16.2. Naar het oordeel van de Afdeling is het standpunt van de raad juist. Het betoog van [appellant sub 2] slaagt niet.
Vergunningvrije bouwwerken
17. [appellante sub 3] en anderen betogen dat de raad de mogelijkheden om vergunningvrij te bouwen op de gronden met de bestemming "Wonen-Woongemeenschap" ten onrechte niet heeft betrokken bij de ruimtelijke beoordeling. Zij voeren aan dat op grond van artikel 3.2.3, aanhef en onder b, van de planregels, de oppervlakte van bijbehorende bouwwerken maximaal 100 m² bedraagt. Niet is gemotiveerd of hierin ook vergunningvrije bijbehorende bouwwerken zijn meegerekend als bedoeld in artikel 2, aanhef en derde lid, van bijlage II van het Besluit omgevingsrecht. Op grond van dit artikellid is geen omgevingsvergunning vereist voor een op de grond staand bijbehorend bouwwerk of uitbreiding daarvan in achtererfgebied, mits wordt voldaan aan de genoemde eisen. Zij wijzen erop dat Veersepad 13 een groot achtererfgebied heeft.

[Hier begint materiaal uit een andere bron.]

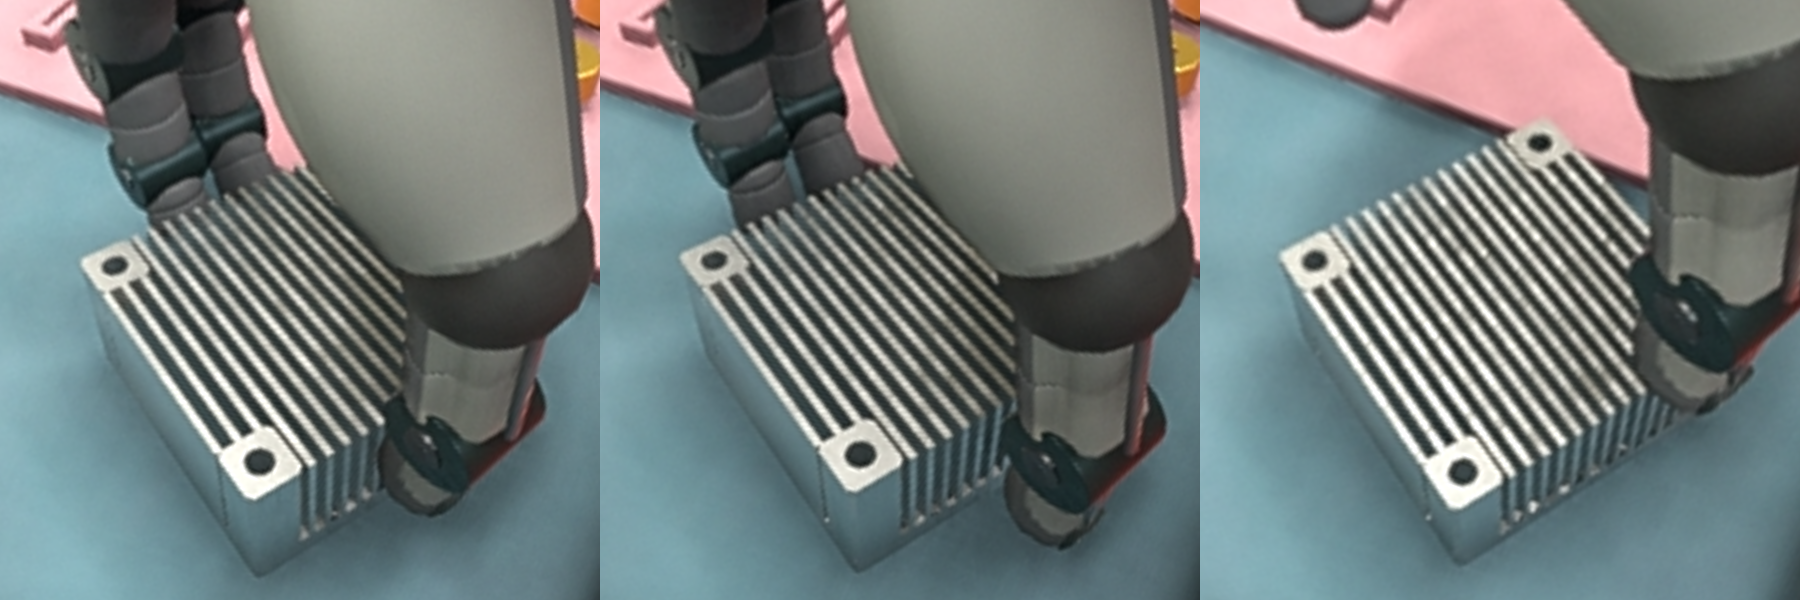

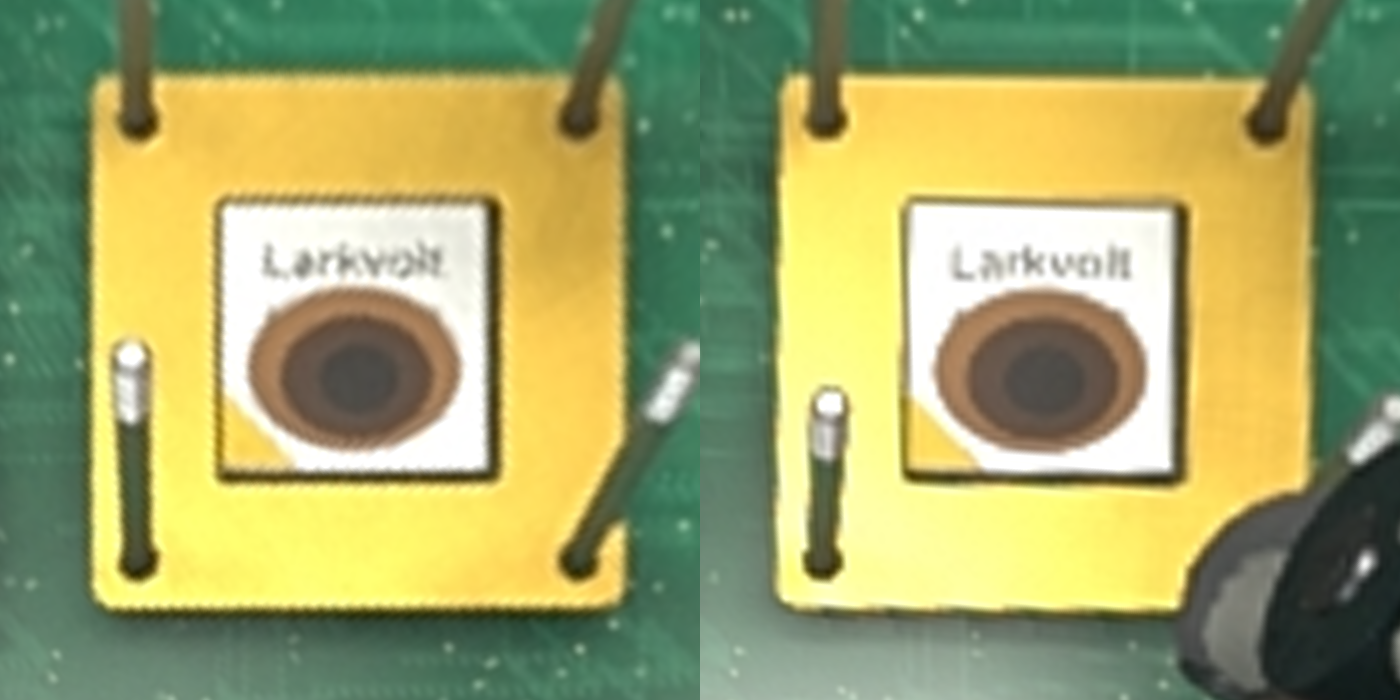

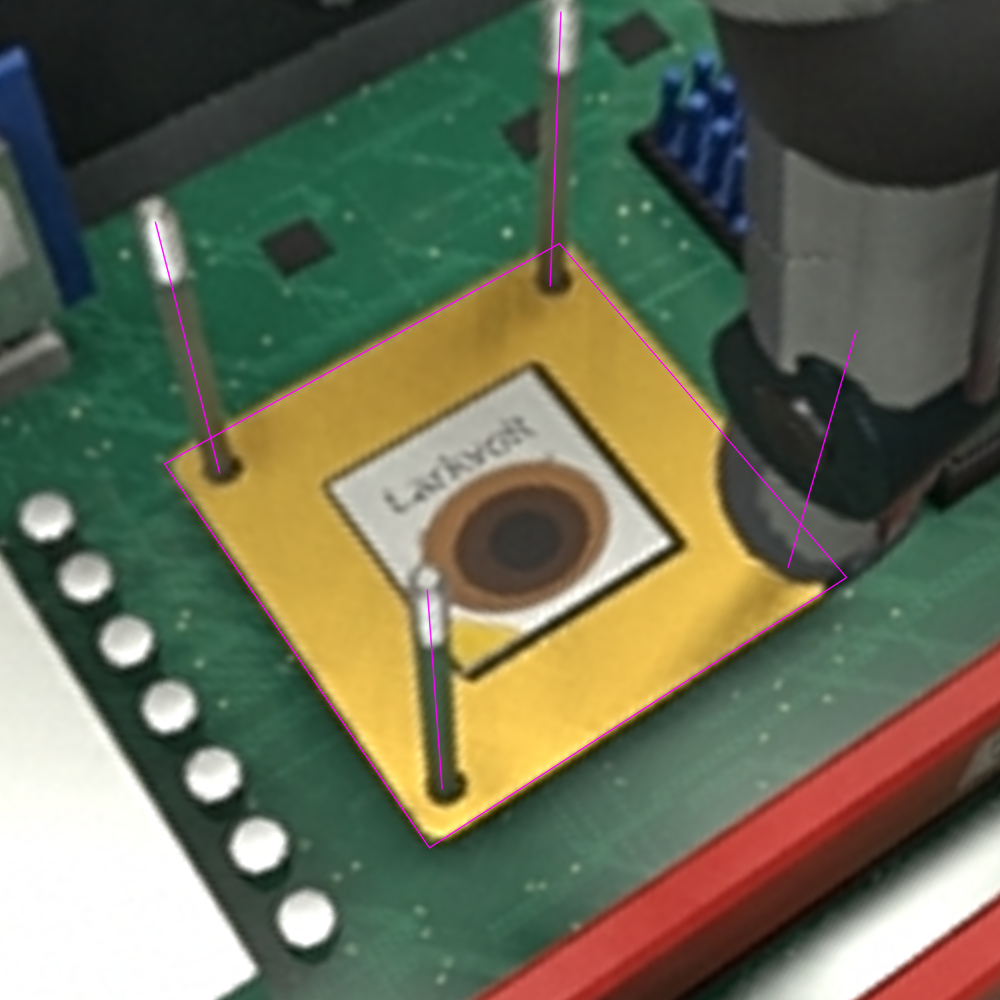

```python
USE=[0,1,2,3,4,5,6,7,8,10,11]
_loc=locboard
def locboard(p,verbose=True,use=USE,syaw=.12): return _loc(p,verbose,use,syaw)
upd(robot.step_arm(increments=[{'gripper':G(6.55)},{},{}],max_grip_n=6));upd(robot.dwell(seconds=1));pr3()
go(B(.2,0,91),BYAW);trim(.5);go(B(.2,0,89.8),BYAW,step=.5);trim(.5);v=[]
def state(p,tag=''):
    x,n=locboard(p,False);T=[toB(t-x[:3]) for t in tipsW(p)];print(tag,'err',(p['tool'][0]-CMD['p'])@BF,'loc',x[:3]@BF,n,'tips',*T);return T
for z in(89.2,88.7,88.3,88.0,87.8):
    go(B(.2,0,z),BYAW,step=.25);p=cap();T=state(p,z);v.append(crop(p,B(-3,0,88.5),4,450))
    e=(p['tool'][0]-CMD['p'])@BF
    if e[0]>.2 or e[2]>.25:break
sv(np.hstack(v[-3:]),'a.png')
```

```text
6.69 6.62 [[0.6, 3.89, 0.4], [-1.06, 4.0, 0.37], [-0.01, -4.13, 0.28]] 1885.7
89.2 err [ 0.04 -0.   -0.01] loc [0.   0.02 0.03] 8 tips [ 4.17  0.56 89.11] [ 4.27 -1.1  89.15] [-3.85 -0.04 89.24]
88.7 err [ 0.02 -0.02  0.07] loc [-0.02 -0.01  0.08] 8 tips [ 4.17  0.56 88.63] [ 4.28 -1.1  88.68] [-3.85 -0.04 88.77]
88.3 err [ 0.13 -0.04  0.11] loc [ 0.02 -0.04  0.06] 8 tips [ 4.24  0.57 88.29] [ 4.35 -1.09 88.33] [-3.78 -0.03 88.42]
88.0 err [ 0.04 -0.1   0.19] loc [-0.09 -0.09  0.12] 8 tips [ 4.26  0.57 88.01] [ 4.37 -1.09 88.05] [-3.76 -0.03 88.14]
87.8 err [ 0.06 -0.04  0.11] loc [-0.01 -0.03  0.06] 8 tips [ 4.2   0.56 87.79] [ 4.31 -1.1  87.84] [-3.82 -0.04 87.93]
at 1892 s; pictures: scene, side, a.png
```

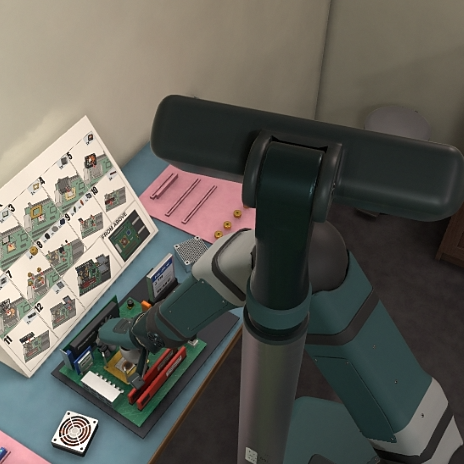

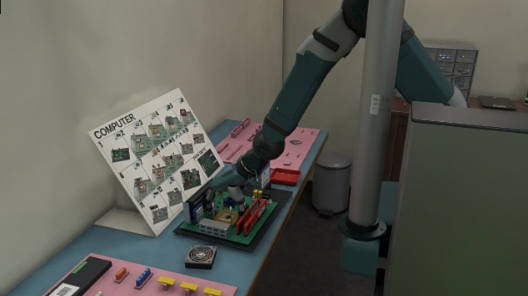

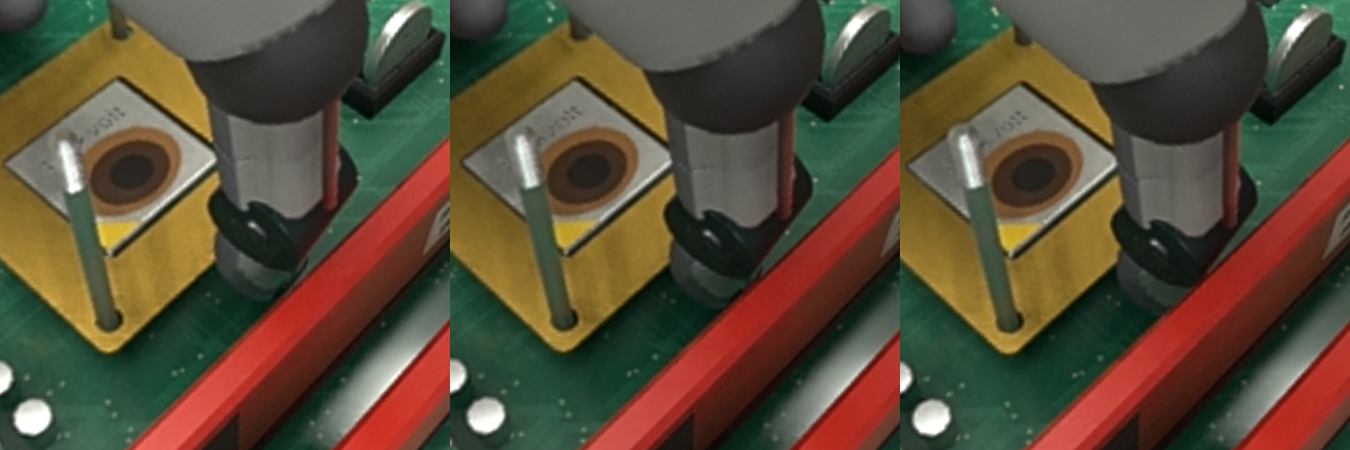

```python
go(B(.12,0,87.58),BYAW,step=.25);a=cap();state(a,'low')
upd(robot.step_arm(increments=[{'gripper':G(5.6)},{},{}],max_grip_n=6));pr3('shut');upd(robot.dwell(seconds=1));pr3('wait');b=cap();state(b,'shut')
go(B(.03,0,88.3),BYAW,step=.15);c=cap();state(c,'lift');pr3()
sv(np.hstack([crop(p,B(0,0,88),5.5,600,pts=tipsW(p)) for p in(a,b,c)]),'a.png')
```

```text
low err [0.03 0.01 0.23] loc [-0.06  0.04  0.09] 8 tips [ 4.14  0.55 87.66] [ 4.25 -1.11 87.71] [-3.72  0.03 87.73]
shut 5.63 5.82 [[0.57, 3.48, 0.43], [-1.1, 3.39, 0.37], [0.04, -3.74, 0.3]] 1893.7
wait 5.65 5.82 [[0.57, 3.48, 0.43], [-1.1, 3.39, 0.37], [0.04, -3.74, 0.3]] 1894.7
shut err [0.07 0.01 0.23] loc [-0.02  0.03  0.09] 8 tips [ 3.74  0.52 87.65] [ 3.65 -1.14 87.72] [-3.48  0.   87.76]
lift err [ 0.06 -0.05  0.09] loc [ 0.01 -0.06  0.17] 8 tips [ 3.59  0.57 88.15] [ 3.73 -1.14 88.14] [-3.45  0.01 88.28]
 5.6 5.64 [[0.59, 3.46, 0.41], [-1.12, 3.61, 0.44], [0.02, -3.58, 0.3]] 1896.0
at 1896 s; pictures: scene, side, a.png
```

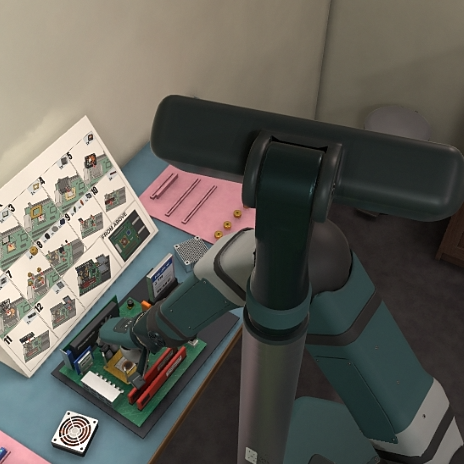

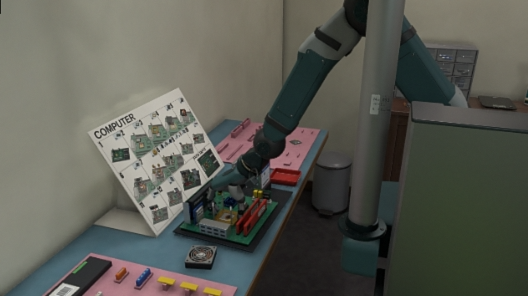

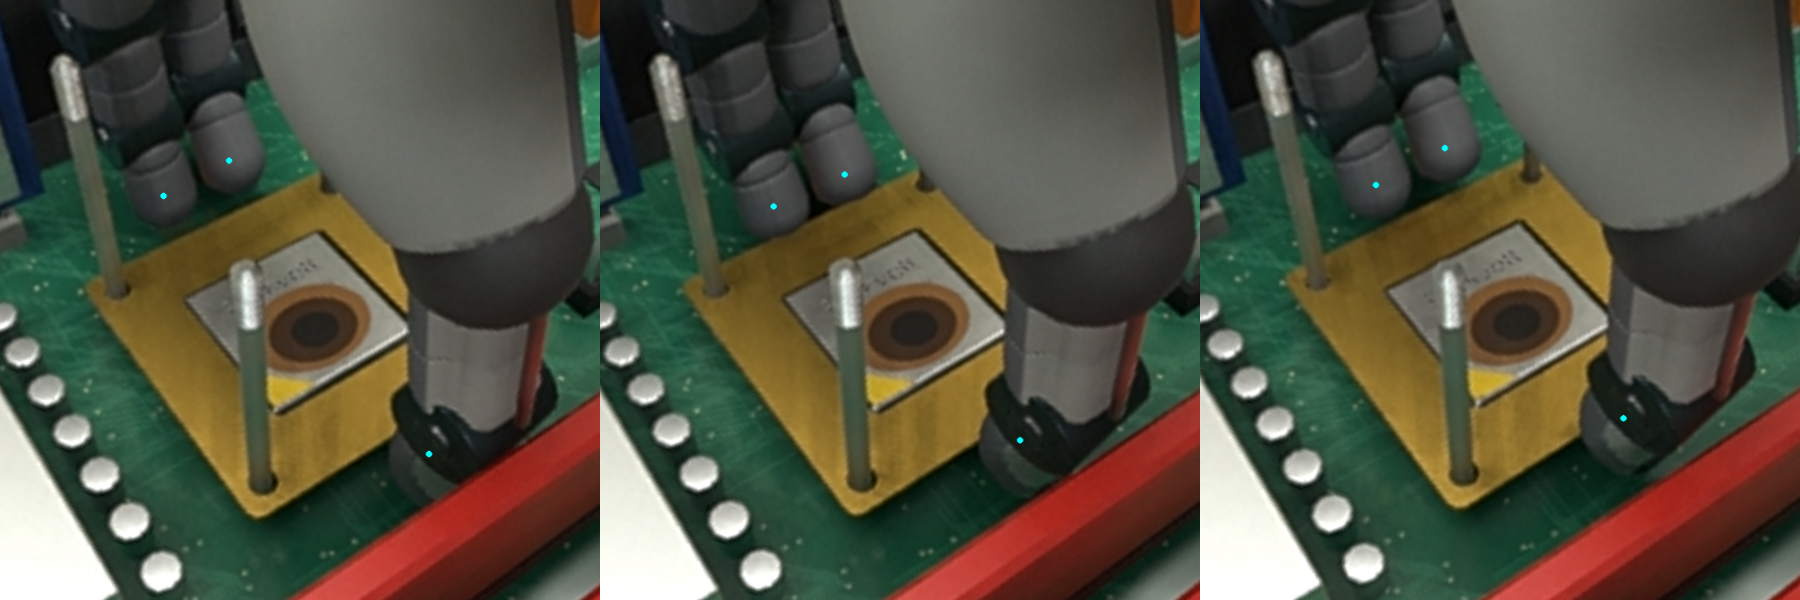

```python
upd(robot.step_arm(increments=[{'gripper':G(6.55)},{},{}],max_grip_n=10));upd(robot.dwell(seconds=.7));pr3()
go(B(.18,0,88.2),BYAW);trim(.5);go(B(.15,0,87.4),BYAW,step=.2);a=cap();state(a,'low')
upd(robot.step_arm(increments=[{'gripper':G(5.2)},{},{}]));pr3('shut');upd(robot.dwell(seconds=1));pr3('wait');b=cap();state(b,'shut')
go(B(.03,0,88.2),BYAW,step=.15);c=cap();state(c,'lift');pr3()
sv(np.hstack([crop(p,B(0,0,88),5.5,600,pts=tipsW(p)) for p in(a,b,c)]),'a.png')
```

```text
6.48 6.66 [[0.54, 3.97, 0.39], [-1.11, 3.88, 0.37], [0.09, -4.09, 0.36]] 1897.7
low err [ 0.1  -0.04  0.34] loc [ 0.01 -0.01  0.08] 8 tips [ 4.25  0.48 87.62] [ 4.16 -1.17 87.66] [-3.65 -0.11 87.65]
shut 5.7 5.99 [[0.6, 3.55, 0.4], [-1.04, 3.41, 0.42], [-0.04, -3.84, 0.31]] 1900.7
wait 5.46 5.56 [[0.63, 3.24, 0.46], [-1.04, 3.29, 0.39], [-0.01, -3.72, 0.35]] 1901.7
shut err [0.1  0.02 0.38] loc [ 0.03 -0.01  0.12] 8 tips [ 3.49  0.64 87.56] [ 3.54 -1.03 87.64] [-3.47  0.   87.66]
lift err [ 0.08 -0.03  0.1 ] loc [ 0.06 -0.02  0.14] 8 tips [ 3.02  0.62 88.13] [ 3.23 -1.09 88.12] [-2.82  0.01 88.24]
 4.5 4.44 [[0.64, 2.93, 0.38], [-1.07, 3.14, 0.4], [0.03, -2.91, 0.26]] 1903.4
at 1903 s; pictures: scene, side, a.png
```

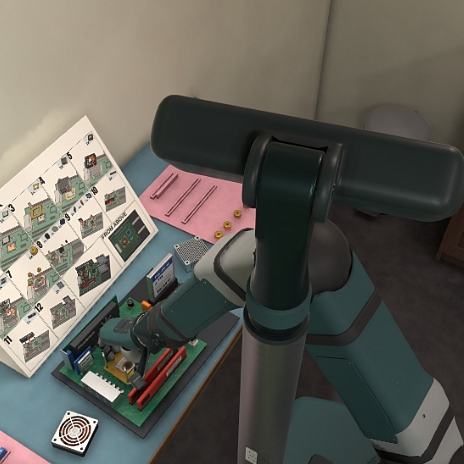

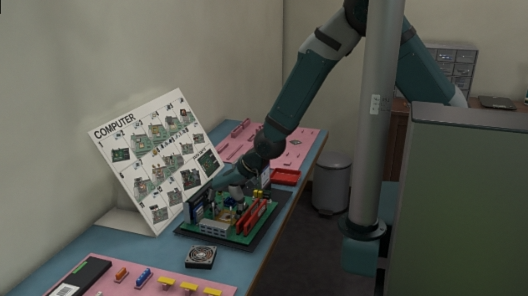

17.1. Artikel 3.2.3 van de planregels luidt:
"Voor het bouwen van bijbehorende bouwwerken gelden de volgende regels:
a. bijbehorende bouwwerken mogen buiten het bouwvlak worden gebouwd;
b. de totale oppervlakte van bijbehorende bouwwerken bedraagt maximaal 100 m²;
c. de goothoogte van bijbehorende bouwwerken bedraagt maximaal 3,3 meter;
d. de bouwhoogte van bijbehorende bouwwerken bedraagt maximaal 4 meter;
e. de afstand tot de perceelsgrenzen bedraagt minimaal 1 meter."
17.2. Naar het oordeel van de Afdeling mocht de raad de in artikel 3.2.3 van de planregels voorziene totale oppervlakte van bijbehorende bouwwerken van maximaal 100 m² ruimtelijk aanvaardbaar achten. De raad heeft in dit verband relevant mogen achten dat het oppervlak van de toegestane bijbehorende bouwwerken ten opzichte van het voorheen geldende plan is verkleind van 200 m² naar 100 m². Overigens gold dat volgens artikel 2.9 van het Bor (oud), zoals geldend op het moment van de vaststelling van het bestemmingsplan, bij de vaststelling of het bouwen van een bijbehorend bouwwerk in achtererfgebied al dan niet in strijd is met het bestemmingsplan, de al aanwezige bijbehorende bouwwerken in mindering moeten worden gebracht op het door het bestemmingsplan toegestane maximum van die bouwwerken.
Het betoog slaagt niet.
Financieel-economische uitvoerbaarheid
18. [appellante sub 3] en anderen betogen dat het bestemmingsplan financieel-economisch niet uitvoerbaar is. Er ontbreekt een uitvoerbaarheidsparagraaf met een duidelijke verantwoording van inkomsten, uitgaven en tekortdekking. Dit is in strijd met artikel 3.1.6, eerste lid, onder f, van het Bro. Met de anterieure overeenkomst waarin de gemeentelijke kosten en eventuele planschade ten laste van initiatiefnemer worden gebracht is namelijk niet voorzien in een dekkende financiering. Daarbij heeft de raad niet inzichtelijk gemaakt dat de financiering ook anderszins verzekerd zal zijn. Bovendien mag de raad niet volstaan met alleen de mededeling dat de kosten volledig zijn gedekt. De onderzoeksplicht van de raad reikt verder. De raad dient de financiële dekking bij de initiatiefnemer te verifiëren, zeker gelet op de belangen van [appellante sub 3] en anderen als grondeigenaren en grondgebruikers in en om het plangebied.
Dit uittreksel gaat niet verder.